Меня навещал один молодой учитель, приносивший мне новейшие журналы, с которым я охотно вступал в содержательные беседы. Он крайне удивлялся, как многие другие, что я будто и вовсе не интересуюсь поэзией и, как казалось, все свои силы обратил на познание природы. Он основательно был знаком с Кантовой философией, и это мне облегчило объяснить ему путь, пройденный, вернее только начатый, мною. Если Кант в своей «Критике способности суждения» усматривал некую общность эстетической способности суждения с телеологической, он тем самым хотел сказать, что творение искусства надо рассматривать как творение природы и, напротив, творение природы как творение искусства и что ценность каждого из них зиждется в нем самом и в каждом из них должна усматриваться независимо от чего-либо стороннего. Говорить об этом предмете я мог весьма красноречиво и, льщу себя надеждой, не без пользы для славного молодого человека. Поразительно, что в любую эпоху люди носятся и возятся с правдой и кривдой недавнего, а то и давнишнего прошлого, и только отдельные бодрствующие умы идут новыми путями, но — увы! — в одиночестве или обретая спутника, верного тебе разве лишь на малом перегоне долгой дороги.
Трир, 26 октября.
Нельзя и шага ступить из своего тихого затвора, не очутившись в глухомани мрачного средневековья, где монастырские стены и непрерывная, хоть и необъявляемая война непрестанно противостоят друг другу. Особенно сетуют домоседы-горожане и улепетывающие эмигранты на ужасное бедствие, поразившее города и веси из-за вошедших в обращение фальшивых ассигнаций. Солидные торговые дома направили эти сомнительные расчетные знаки в Париж, чтобы выяснить их подлинность или подложность, то есть полную обесцененность таковых и даже подсудную опасность рассчитываться фальшивыми ассигнациями. Само собою, что тем самым подрывался кредит и подлинных. Все догадывались, что при изменившихся обстоятельствах легко может случиться и полное изничтожение всех бумажных денег, фальшивых и нефальшивых. Это нависшее над страной новое несчастие, в дополнение к прежним, всем казалось уже безмерным, сравнимым разве лишь с тем, когда на твоих глазах пожар испепеляет родимый город.
Трир, 28 октября.
Табльдот, надо сказать, вполне приличный и даже разнообразный, был очень пестр и разношерст по составу посетителей: военные в разновидных мундирах всех цветов, чиновники в своих вицмундирах разных ведомств, все втихую чем-то недовольные, а подчас и несдержанные на язык, но вкупе все без исключения пребывающие в одном и том же аду.

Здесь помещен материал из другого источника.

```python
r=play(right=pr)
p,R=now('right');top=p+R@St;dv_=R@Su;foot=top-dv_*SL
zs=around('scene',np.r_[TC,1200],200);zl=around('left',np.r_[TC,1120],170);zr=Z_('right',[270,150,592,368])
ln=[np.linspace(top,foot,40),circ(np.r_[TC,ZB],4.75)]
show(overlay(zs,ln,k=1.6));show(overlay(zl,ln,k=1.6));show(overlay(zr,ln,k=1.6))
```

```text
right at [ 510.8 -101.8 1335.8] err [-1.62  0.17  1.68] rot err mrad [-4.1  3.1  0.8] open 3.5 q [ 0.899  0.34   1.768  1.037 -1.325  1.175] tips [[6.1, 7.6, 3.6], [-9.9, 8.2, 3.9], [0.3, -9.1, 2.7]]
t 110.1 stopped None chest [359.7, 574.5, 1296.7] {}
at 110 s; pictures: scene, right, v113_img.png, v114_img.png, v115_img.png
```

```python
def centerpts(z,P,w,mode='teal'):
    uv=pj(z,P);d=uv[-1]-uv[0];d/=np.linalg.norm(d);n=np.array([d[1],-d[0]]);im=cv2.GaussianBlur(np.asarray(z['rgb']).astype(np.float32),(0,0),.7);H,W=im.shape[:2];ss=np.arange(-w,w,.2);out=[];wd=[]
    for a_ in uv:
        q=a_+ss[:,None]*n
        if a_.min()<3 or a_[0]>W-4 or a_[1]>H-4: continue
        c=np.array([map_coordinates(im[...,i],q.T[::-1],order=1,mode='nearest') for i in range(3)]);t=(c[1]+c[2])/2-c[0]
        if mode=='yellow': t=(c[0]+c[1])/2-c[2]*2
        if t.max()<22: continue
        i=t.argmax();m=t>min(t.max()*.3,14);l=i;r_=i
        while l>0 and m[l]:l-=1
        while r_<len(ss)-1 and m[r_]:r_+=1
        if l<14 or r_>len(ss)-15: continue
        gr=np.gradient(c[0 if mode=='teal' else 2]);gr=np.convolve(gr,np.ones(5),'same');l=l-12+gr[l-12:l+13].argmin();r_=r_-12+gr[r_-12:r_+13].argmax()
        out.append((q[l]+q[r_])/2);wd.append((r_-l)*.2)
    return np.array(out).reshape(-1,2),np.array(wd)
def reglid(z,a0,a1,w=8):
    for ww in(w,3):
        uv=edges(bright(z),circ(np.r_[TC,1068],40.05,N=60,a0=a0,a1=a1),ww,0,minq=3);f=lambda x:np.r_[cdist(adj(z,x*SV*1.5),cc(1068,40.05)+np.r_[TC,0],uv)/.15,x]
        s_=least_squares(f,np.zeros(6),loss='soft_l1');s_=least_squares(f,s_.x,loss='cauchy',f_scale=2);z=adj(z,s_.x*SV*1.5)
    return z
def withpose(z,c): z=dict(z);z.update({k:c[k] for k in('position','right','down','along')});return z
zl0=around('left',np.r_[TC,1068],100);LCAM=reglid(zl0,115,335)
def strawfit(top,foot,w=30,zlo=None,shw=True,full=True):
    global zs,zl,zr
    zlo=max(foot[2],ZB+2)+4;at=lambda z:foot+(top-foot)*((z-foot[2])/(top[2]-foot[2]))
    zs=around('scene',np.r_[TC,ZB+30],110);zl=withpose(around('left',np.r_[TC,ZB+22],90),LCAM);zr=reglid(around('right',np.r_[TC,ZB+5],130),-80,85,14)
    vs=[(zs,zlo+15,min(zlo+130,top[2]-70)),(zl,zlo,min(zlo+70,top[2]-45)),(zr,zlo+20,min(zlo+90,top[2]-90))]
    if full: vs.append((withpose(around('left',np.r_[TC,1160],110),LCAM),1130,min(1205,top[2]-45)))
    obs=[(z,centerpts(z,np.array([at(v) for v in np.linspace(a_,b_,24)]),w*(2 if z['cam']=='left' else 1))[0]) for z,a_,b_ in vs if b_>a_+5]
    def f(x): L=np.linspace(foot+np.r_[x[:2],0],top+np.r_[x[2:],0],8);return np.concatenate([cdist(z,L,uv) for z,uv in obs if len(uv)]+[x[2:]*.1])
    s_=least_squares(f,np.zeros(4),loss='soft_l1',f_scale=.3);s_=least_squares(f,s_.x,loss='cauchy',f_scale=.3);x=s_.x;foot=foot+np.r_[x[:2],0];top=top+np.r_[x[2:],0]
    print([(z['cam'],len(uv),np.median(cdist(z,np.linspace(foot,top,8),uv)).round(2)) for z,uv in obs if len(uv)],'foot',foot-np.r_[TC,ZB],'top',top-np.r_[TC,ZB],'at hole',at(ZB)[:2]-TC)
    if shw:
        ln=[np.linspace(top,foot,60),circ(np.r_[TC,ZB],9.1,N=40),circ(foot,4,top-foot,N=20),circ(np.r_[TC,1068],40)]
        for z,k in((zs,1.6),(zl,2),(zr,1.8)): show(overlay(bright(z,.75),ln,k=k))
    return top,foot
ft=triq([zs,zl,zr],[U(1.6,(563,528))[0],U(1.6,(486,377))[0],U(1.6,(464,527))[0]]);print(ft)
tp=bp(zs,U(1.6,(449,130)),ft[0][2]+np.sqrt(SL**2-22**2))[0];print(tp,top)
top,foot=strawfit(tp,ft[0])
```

Но именно здесь мне довелось пережить истинно трогательную случайную встречу. Старый гусарский офицер, среднего роста, с поседевшими усами и такой же головой, подошел ко мне после обеда, схватил меня за руку и спросил, неужели же и я все это выстрадал вместе с другими? Я рассказал ему кое-что о Вальми и о Ане, что дало ему возможность представить себе все остальное. Он заговорил с энтузиазмом и живым участием, в словах, которые я не решаюсь даже доверить бумаге. Смысл его речи сводился к тому, что было безответственным подвергать таким испытаниям и тех, чьим солдатским долгом является, рискуя жизнью, претерпевать такие беды, равных которым не знает история; но то, что и я (он высказал свое мнение обо мне как личности и о моих работах) должен был пережить такое, с этим он никак не мог примириться. Я попытался отозваться о пережитом с более отрадной стороны. Заговорил о моем государе, которому я был и там небесполезен, о том, что охотно разделял суровое испытание со смелыми боевыми товарищами. Но старый рубака стоял на своем. Тут подошел к нам кто-то из цивильных и заявил, что надо меня благодарить за то, что я пожелал все это видеть воочию, ибо от моего испытанного пера только и можно ждать достоверного воссоздания и объяснения происшедшего. «Он слишком умен! — воскликнул старый вояка, ничуть с ним не соглашаясь. — Писать то, что ему дозволят написать, он не захочет, а писать, что он хотел бы высказать, ему не удастся».
Впрочем, все, что доводилось слышать, подтверждало, что возмущение было безграничным. Но если бывает подчас несносным, когда счастливчик беспрестанно толкует нам о своем блаженстве, то стократ противнее, когда не устают пережевывать постигшую нас беду, которую ты хотел бы предать забвению. Знать, что ненавистные тебе неофранки вытеснили нас из своей страны, знать, что мы вынуждены вести с ними переговоры, вынуждены дружить с людьми Десятого августа, вот с чем не мирилась возмущенная душа, вот что было горше перенесенных страданий. Мы не щадили и верховного командования. Доверие к знаменитому полководцу, которое окружало его имя на протяжении долгих десятилетий, казалось, рухнуло теперь навсегда.